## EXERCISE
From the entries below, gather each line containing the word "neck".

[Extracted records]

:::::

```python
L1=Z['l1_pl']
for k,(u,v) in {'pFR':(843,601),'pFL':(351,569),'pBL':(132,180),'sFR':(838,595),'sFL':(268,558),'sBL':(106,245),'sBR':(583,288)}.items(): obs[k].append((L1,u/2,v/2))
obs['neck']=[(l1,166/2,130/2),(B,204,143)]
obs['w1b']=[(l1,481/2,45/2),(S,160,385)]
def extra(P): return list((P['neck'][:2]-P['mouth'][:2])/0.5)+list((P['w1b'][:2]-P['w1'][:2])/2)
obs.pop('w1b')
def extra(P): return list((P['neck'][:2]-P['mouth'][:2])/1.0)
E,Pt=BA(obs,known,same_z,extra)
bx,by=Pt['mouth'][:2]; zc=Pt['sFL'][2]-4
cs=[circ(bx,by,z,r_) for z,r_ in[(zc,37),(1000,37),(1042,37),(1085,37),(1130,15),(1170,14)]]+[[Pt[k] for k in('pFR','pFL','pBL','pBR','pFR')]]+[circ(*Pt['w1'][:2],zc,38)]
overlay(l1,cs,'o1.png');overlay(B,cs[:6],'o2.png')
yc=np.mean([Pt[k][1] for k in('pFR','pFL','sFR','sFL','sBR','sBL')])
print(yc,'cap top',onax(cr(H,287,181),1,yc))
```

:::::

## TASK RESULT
obs['neck']=[(l1,166/2,130/2),(B,204,143)]
def extra(P): return list((P['neck'][:2]-P['mouth'][:2])/0.5)+list((P['w1b'][:2]-P['w1'][:2])/2)
def extra(P): return list((P['neck'][:2]-P['mouth'][:2])/1.0)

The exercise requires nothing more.